Oil prices were on track for their biggest weekly gain since late August, with market sentiment buoyed by easing concerns over the Omicron coronavirus variant’s impact on global economic growth and fuel demand.
Brent and WTI benchmarks were both on course for gains of about 8% this week, their first weekly gain in seven weeks, even after a brief bout of profit-taking.
Brent crude futures were up $0.99, or 1.3%, at $75.41 a barrel by 1351 GMT after falling 1.9% on Thursday.
US West Texas Intermediate (WTI) crude futures rose $1.08, or 1.5%, to $72.02 after sliding 2% in a volatile session the previous day.
US consumer prices rose further in November to produce the largest year-on-year rise since 1982, government data showed on Friday, adding to bullish sentiment on oil demand.

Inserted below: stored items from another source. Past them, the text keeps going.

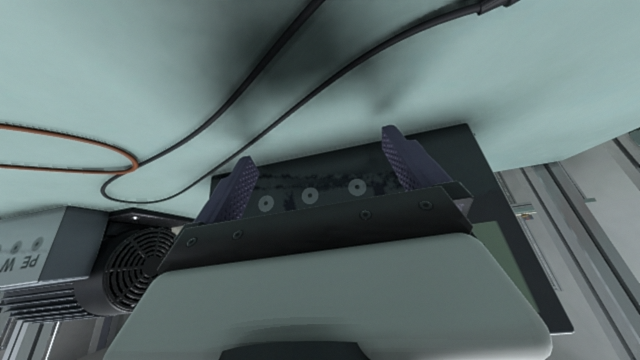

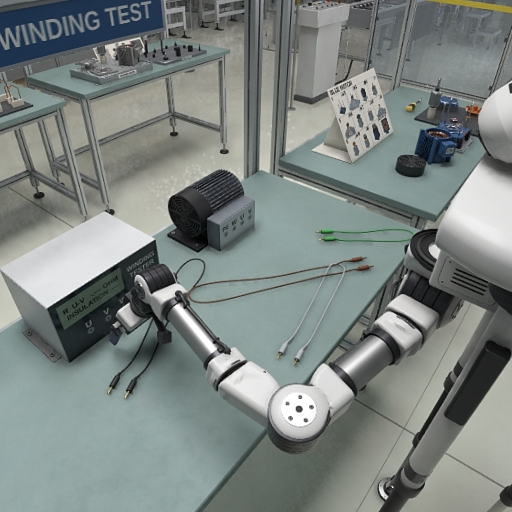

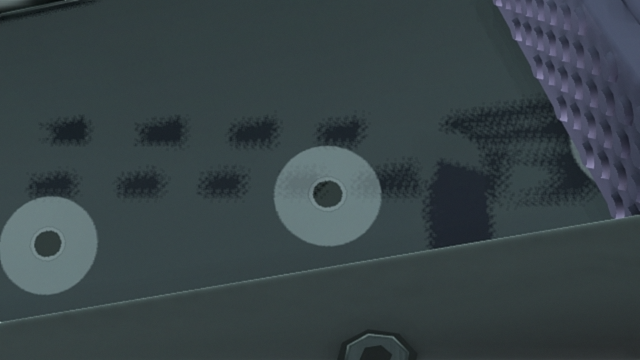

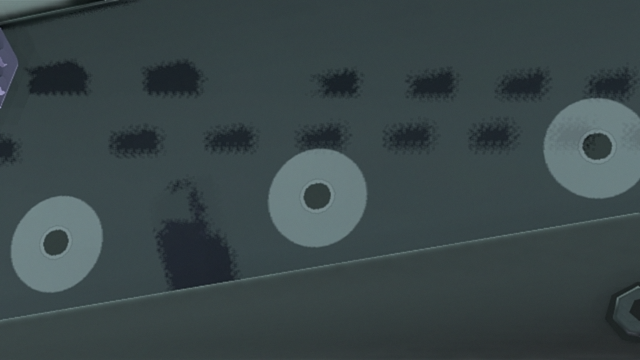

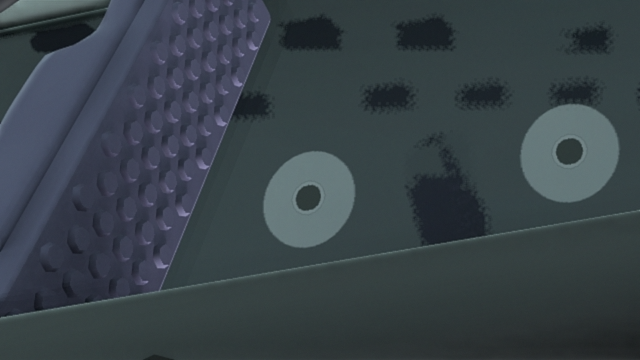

Earlier in the week, the oil market had recovered about half the losses suffered since the Omicron outbreak on November 25, with prices lifted by early studies suggesting that three doses of Pfizer’s Covid-19 vaccine offers protection against the Omicron variant.
“The oil market has thus rightly priced out the ‘worst-case scenario’ again, but it would be well advised to leave a certain residual risk to oil demand in place,” said Commerzbank analyst Carsten Fritsch.
Keeping a lid on prices is faltering domestic air traffic in China, owing to tighter travel restrictions, and weaker consumer confidence after repeated small outbreaks.
Meanwhile, ratings agency Fitch downgraded property developers China Evergrande Group and Kaisa Group, saying they had defaulted on offshore bonds.
That reinforced fears of a potential slowdown in China’s property sector, as well as the broader economy of the world’s biggest oil importer.
Published in The Express Tribune, December 11th, 2021.